Een man met een gele veiligheidsjas draait een moer vast.
Het aandraaien van de moeren kost kracht.
Een collega van de marine kijkt mee over de schouder van een Engelsman terwijl hij de tankslang koppelt aan het schip.
De samenwerking verloopt soepel.

Samenwerking NAVO

In Plymouth heeft Defensie vorig jaar drie miljoen liter ingekochte brandstof opgeslagen. Om tot de beste prijs te komen, koopt de Koninklijke Marine haar brandstof in op de internationale markt, in samenwerking met NAVO-partners. Een dubbele hoeveelheid was bestemd voor Nederland, maar kon destijds niet volledig in de haven van Den Helder worden opgeslagen. Daarom werd de ene helft van de voorraad in Plymouth opgeslagen, de andere helft werd verdeeld over de schepen die toentertijd in de haven lagen. Het was nu aan de Doorman om die brandstof alsnog mee naar huis te nemen. “Het was destijds even zoeken naar een geschikte opslagplaats", blikt luitenant ter zee der 2e klasse Leon terug. De haven van Plymouth was relatief dichtbij én er staat een depot van de NAVO waar ook de Nederlandse marine gebruik van kon maken.

Diesel erin, water eruit

Luitenant ter zee der 2e klasse Leon houdt ondertussen een van de schermen in de controlekamer nauwlettend in de gaten. De systeemofficier behoort tot het gezelschap voor wie de nacht kort belooft te worden. Volgens de planning ligt de Doorman de komende zeven uur aan de oliesteiger om de ‘restbrandstof’ af te nemen. Daarna zal het schip haar route naar thuishaven Den Helder vervolgen. De jonge officier is tijdens het tanken verantwoordelijk voor het ballasten van het schip. “Door de lading wordt het schip zwaarder. Je wil niet te diep liggen, dus pomp je er water uit om een optimale diepgang te bereiken.”

Systeemofficier Leon kijkt naar een scherm, terwijl een collega over zijn schouder meekijkt.
LTZ2 Leon is verantwoordelijk voor het ballasten.

Voorbereiding

Aan het ophalen van de bijzondere lading ging een lange voorbereiding vooraf.

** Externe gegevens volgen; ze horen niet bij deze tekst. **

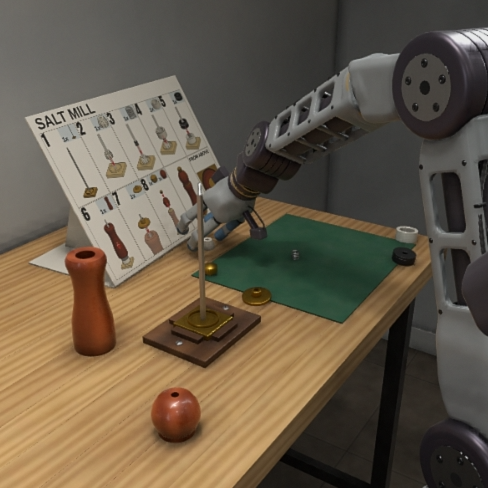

Al weken voor aankomst was er mailcontact over onder meer de afmetingen van het schip en de tankslangen, weet Leon. “Met de Engelsen werken we aan boord een checklist af. Bijvoorbeeld met punten om brandstofverspilling te voorkomen. Verder moeten we onder meer de brandblusslangen gereed leggen en het blusschuim klaarzetten. Andersom willen we van hen een brandstofcertificaat en -monster zien om te controleren of de diesel voldoet aan de Nederlandse norm.”

‘Onze partners zijn blij met de brandstof die we afgeven’

Helderheid

Buiten is het inmiddels aardedonker en op het dek van het schip is het bijna overal stil. De olie vloeit al enkele uren rijkelijk door de brandstofslang. Vanuit zijn werkruimte heeft sergeant Martin zicht op de gekoppelde tankslang. Via schermen kan hij in de gaten houden hoe alles verloopt. Hij toont ondertussen het sample dat hij eerder op de avond van de Engelsen ontving. “De olie is van goede kwaliteit”, zegt Martin, terwijl hij een blik op de glazen fles met heldere brandstof werpt. Een van de hoofdtaken van het schip is het bevoorraden van andere schepen op zee. Volgens sergeant Martin staat de Doorman internationaal bekend om de schone brandstof die het afgeeft. “Dat begint al bij de aankoop aan de wal. De brandstof moet aan hoge kwalificaties voldoen. Bovendien wordt die een aantal keren gefilterd."

Sergeant Martin laat een glazen fles met heldere brandstof zien.
Sergeant Martin toont de heldere brandstof.

Alarm

Ondertussen klinkt op het scherm voor Martin een alarm; een van de filters moet vervangen worden. Daarna kan het laden van de olie worden voortgezet. Het is bijna middernacht, maar de klus zit er voorlopig nog niet op. Ook bevoorradingsschepen moeten bevoorraad worden.